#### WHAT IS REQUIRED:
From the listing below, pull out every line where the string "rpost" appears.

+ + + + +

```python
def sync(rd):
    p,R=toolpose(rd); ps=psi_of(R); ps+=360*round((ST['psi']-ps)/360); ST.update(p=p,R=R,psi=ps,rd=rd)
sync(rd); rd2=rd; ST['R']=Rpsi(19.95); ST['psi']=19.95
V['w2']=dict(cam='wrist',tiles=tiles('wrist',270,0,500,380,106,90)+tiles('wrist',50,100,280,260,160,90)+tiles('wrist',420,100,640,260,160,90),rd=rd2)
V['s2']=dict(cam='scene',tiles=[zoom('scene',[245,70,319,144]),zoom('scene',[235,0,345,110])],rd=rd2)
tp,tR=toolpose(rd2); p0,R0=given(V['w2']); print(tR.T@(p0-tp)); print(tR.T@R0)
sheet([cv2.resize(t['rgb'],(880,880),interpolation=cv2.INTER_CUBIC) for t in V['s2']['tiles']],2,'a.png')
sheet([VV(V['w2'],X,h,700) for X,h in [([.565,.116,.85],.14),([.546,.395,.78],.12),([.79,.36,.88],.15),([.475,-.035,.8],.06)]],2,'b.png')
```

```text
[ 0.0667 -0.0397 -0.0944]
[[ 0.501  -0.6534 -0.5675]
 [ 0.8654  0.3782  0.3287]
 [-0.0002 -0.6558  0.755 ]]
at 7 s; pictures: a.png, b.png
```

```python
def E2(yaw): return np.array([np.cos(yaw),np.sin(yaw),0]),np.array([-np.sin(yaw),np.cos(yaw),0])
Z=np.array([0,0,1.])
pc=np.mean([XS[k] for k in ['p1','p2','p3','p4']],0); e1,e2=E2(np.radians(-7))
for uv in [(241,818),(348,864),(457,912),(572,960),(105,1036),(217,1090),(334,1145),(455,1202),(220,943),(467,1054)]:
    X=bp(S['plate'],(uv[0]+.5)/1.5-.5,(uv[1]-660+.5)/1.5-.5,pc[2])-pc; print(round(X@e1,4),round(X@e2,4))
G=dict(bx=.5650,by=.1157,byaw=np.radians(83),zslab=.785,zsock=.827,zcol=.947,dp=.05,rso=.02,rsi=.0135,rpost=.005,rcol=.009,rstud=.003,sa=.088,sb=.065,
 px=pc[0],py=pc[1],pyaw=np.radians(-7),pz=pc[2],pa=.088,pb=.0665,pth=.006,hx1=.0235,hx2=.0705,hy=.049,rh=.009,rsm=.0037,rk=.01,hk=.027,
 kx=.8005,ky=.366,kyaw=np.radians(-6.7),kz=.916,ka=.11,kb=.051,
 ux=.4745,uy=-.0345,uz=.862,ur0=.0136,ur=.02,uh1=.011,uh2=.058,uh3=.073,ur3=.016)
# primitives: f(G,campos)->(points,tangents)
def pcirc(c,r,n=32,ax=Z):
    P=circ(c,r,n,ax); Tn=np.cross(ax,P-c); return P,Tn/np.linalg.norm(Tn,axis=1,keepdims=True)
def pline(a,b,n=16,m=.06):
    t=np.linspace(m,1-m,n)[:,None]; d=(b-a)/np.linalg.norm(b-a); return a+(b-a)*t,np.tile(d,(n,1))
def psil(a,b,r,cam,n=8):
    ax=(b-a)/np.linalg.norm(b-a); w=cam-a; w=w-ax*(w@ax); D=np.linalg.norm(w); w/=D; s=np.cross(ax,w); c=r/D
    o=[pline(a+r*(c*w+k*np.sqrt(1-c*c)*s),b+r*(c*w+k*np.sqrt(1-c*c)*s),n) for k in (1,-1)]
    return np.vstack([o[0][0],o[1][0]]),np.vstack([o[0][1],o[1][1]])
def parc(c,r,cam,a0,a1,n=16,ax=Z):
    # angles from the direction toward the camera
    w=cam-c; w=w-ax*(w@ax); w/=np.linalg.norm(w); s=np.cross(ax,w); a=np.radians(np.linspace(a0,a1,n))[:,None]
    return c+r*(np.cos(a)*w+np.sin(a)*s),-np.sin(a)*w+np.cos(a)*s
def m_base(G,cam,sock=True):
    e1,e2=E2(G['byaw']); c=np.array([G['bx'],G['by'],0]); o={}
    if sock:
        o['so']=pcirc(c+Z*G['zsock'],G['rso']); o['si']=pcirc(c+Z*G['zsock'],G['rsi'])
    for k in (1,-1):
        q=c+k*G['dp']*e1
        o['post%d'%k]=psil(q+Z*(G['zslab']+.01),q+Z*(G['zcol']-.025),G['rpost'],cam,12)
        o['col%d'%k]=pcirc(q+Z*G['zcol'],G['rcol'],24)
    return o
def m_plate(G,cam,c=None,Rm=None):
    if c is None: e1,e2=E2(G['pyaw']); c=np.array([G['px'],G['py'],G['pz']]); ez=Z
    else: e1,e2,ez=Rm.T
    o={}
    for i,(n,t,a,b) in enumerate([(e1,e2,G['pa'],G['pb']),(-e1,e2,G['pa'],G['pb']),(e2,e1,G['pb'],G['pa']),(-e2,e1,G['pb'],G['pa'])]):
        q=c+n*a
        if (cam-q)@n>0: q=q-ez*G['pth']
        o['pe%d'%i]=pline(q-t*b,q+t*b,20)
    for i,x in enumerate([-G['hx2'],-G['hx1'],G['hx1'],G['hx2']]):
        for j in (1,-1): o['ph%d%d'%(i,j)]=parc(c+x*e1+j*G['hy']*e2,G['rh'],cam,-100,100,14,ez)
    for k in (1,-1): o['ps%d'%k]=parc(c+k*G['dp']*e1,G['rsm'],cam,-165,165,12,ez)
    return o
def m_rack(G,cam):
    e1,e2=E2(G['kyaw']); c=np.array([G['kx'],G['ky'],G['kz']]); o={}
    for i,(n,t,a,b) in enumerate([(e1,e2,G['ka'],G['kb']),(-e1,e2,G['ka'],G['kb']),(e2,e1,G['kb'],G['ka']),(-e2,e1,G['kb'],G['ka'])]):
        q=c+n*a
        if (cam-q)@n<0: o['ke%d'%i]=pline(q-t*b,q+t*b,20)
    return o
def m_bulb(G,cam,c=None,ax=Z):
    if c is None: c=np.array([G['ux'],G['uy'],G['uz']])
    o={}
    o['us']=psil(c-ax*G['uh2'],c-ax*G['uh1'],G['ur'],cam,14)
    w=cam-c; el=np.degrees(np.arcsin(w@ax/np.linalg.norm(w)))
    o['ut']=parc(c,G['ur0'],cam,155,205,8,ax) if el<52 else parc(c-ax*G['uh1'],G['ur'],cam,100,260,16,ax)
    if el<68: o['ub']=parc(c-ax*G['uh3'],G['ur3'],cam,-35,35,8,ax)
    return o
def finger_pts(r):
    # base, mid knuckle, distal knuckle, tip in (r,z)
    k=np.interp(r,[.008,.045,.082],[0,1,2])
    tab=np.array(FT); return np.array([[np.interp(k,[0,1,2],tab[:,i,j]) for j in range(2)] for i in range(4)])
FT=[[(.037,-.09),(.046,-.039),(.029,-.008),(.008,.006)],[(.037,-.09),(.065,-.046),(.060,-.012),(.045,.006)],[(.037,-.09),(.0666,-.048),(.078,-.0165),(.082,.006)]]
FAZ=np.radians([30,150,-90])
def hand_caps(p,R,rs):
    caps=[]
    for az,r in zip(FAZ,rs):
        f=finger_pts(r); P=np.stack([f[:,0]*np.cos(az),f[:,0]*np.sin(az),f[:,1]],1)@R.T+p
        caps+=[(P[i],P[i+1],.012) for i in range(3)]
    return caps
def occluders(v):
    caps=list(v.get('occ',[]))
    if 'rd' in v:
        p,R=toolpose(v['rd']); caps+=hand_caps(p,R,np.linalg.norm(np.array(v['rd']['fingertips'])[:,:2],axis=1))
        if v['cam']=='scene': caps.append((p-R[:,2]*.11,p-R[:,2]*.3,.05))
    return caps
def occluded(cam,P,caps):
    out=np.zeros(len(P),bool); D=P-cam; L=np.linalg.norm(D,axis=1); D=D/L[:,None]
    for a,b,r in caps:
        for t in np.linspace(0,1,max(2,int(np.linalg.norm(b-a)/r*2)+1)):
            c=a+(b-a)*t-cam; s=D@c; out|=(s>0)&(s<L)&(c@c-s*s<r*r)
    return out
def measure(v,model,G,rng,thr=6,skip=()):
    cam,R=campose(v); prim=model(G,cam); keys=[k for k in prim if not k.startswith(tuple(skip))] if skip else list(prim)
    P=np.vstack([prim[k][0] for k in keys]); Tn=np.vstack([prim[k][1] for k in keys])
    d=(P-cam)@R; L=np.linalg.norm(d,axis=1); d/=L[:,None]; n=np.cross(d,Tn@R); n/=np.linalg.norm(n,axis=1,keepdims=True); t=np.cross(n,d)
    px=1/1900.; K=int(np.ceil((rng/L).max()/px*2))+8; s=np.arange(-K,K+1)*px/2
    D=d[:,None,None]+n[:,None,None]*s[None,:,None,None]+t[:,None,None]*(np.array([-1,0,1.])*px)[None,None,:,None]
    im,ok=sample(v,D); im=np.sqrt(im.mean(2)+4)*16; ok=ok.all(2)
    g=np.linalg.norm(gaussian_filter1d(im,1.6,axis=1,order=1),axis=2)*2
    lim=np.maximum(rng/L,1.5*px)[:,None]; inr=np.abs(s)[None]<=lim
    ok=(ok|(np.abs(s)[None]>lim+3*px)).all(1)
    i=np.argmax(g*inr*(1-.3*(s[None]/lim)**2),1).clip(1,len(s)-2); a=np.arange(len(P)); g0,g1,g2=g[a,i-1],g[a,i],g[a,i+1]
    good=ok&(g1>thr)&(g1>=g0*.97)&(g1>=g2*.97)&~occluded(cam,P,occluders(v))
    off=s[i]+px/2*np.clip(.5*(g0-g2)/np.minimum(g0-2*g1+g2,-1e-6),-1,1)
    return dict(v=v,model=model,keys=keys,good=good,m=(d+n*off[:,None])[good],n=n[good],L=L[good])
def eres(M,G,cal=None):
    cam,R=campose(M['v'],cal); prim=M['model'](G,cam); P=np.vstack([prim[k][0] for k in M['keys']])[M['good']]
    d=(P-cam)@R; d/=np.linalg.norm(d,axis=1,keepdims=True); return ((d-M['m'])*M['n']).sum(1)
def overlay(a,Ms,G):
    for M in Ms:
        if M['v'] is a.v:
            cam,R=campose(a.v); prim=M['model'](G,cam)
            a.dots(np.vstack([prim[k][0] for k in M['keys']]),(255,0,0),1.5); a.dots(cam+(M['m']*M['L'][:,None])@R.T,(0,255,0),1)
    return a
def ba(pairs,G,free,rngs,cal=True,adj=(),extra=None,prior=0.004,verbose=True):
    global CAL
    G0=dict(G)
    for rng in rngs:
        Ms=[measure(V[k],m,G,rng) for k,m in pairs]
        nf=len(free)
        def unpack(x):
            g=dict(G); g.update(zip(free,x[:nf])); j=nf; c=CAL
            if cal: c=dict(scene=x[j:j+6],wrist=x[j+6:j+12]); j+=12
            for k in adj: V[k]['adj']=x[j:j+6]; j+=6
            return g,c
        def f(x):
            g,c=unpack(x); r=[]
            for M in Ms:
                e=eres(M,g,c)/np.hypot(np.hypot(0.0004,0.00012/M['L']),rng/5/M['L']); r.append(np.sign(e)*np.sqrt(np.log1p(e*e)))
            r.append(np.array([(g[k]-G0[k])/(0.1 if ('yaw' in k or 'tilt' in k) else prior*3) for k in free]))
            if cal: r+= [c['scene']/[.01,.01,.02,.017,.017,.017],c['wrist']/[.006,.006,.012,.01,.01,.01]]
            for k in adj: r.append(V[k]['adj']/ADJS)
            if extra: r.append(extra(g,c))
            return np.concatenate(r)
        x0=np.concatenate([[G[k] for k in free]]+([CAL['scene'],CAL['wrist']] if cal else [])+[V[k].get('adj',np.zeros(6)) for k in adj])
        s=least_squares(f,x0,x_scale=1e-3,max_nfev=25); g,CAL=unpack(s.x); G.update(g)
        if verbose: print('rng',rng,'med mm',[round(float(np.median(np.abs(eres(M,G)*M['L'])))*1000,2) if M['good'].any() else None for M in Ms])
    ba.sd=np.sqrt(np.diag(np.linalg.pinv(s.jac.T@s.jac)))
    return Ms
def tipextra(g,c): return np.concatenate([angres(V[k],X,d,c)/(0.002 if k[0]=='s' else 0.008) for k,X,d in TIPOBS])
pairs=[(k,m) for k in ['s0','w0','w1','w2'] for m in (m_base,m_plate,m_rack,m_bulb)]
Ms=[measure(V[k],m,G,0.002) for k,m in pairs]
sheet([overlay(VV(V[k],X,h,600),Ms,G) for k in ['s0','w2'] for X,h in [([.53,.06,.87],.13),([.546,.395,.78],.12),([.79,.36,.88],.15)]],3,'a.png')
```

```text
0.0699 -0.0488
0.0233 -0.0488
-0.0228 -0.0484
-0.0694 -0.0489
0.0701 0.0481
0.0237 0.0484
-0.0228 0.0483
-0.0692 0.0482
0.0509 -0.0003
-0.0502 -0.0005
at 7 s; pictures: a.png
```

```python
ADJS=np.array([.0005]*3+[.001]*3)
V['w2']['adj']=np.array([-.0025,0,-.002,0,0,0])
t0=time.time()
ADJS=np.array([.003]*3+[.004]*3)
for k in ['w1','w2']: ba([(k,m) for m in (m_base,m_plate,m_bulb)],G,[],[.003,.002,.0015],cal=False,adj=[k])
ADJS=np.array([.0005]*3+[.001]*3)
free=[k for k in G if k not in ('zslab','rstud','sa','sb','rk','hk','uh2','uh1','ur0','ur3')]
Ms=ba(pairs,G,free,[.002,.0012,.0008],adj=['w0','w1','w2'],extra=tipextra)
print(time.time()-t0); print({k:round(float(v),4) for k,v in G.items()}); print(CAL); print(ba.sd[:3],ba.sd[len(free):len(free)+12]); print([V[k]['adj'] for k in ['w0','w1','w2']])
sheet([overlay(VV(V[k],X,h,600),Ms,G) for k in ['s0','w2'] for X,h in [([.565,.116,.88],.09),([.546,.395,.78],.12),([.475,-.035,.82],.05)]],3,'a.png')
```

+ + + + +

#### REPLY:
G=dict(bx=.5650,by=.1157,byaw=np.radians(83),zslab=.785,zsock=.827,zcol=.947,dp=.05,rso=.02,rsi=.0135,rpost=.005,rcol=.009,rstud=.003,sa=.088,sb=.065,
        o['post%d'%k]=psil(q+Z*(G['zslab']+.01),q+Z*(G['zcol']-.025),G['rpost'],cam,12)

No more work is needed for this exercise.